God in the Ordinary

At City Church, we love to remind each other of God's story of creation, fall, redemption, & renewal. We also strive to remind each other that God's story intersects with our own personal journey. Each Tuesday for the next 8 weeks, a City Church attender will be sharing a piece of their story on our blog of a time when this intersection was especially evident for them. Today's story comes from Barb Duszak.

 

In late June, I was reading Tim Keller’s Counterfeit Gods and was struck by one thing in particular: when we have our eyes opened to our own idols, we must repent of our sin & rejoice in the Gospel.

Throughout the last season of my life, I have struggled with feeling purposeless. When I was a kid, I always imagined doing “great things” by the time I was 30: being known by others for my good works, intelligence, care, and compassion. I also thought I would have a husband and possibly a child or two. I wanted to be young, loved, and low-key famous.

I’m 29 and single. I have an enjoyable, unprestigious job, and I have been living in the same city for most of my life. Things are not as glamorous as expected. As I’ve grown up, fantasy became less realistic and desirable, but that standard still lingered in my head. Coupled with depression, my idol of perfection and greatness leaves me numb and paralyzed.

Throughout the spring and summer, I have often caught myself drifting and feeling like my life hasn’t amounted to much. Sometimes I feel too guilty to admit to feeling tired, stressed, sad, or used. Surely there are many who have it worse than me: the exhaustion and stress of the newly-promoted, the new parent, or the new homeowner. Why am I complaining? What right do I have when everyone else is growing their careers and families?
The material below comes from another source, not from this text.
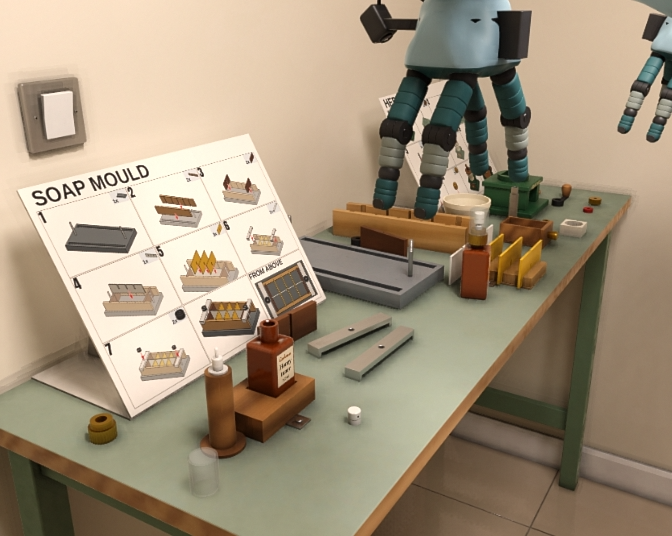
Luckily, my God is a God of hope and promise, who gives me ways out of my own pride and self-pity. I keep re-learning certain lessons throughout my life, and recently they came around again:

First, the comparison and denial of pain is futile. Additionally, no one’s pain negates someone else’s. While I may not have shared your experience, we can sympathize because of a shared emotion. Covering up my hurt from my community in Christ only caused more hurt. As I confessed my pride and envy to my community group two weeks ago, I was heartbroken by my own sin.
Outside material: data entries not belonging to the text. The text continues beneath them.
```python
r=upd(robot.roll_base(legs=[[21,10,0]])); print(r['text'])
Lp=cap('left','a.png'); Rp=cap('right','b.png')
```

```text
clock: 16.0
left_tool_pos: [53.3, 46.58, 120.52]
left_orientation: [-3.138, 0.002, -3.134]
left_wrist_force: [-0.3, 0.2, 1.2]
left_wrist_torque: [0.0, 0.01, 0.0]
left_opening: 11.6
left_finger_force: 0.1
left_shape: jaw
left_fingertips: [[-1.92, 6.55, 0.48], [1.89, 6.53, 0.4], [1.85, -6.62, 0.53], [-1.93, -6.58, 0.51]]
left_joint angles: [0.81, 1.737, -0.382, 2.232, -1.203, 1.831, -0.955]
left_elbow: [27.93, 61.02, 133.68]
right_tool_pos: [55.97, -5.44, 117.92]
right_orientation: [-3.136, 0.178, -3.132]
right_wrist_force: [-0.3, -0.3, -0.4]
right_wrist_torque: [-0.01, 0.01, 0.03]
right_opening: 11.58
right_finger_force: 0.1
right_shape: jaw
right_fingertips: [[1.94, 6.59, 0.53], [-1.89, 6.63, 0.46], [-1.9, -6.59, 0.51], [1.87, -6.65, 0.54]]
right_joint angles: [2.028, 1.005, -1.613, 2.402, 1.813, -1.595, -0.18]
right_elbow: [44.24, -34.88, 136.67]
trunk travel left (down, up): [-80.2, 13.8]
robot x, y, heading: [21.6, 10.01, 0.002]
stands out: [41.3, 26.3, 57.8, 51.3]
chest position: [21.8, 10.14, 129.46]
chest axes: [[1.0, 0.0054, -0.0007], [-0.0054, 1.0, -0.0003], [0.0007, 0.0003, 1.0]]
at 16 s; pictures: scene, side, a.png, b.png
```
I realize that I am always ready to preach the first part of the Gospel to myself: I feel my brokenness and pride and know my need for a Savior. Tim Keller’s book reminded me to rejoice in God’s love for me as well. I had difficulty preaching the second part in that moment at community group. Once I got home, I turned to Psalm 139. It’s always been my fallback scripture when I am feeling low, and I was humbled by flipping to it that evening:

7 Where shall I go from your Spirit
   Or where shall I flee from your presence?
8 If I ascend to heaven, you are there!
   If I make my bed in Sheol, you are there!
9 If I take the wings of the morning
   and dwell in the uttermost parts of the sea,
10 even there your hand shall lead me,
   and your right hand shall hold me.
11 If I say, “Surely the darkness shall cover me,
   and the light about me be night,”
12 even the darkness is not dark to you;
   the night is bright as the day,
   for darkness is as light with you.
13 For you formed my inward parts;
   you knitted me together in my mother's womb.
14 I praise you, for I am fearfully and wonderfully made.
Wonderful are your works;
my soul knows it very well.

Even here, in this dark place of sin that I had been blind to, God had been as near as ever. I easily get swept in wanting to be known, chosen, and loved, and all of that yearning is put to rest when I remember how accepted I am in Christ. God has known, chosen, and loved me; He has never stepped away.
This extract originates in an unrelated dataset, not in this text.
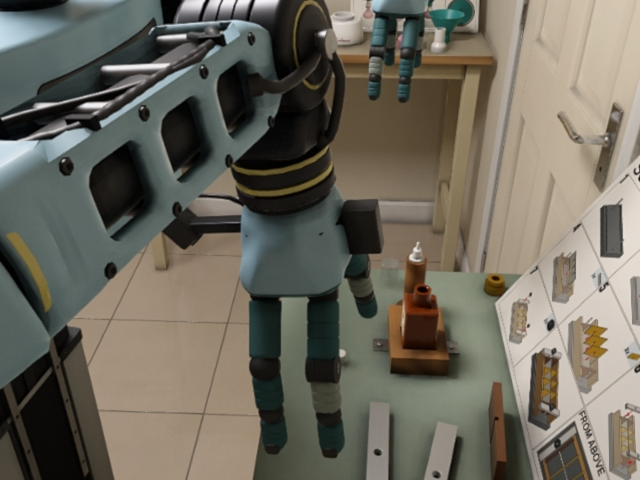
Finally, brothers, whatever is true, whatever is honorable, whatever is just, whatever is pure, whatever is lovely, whatever is commendable, if there is any excellence, if there is anything worthy of praise, think about these things. (Philippians 4:8)

Instead of fighting to keep this perspective, I am retreating to prayer and confession instead of waging my own mental battle. I am grateful for the forgiveness and connectedness my God gives and that reassurance and joy that He restores.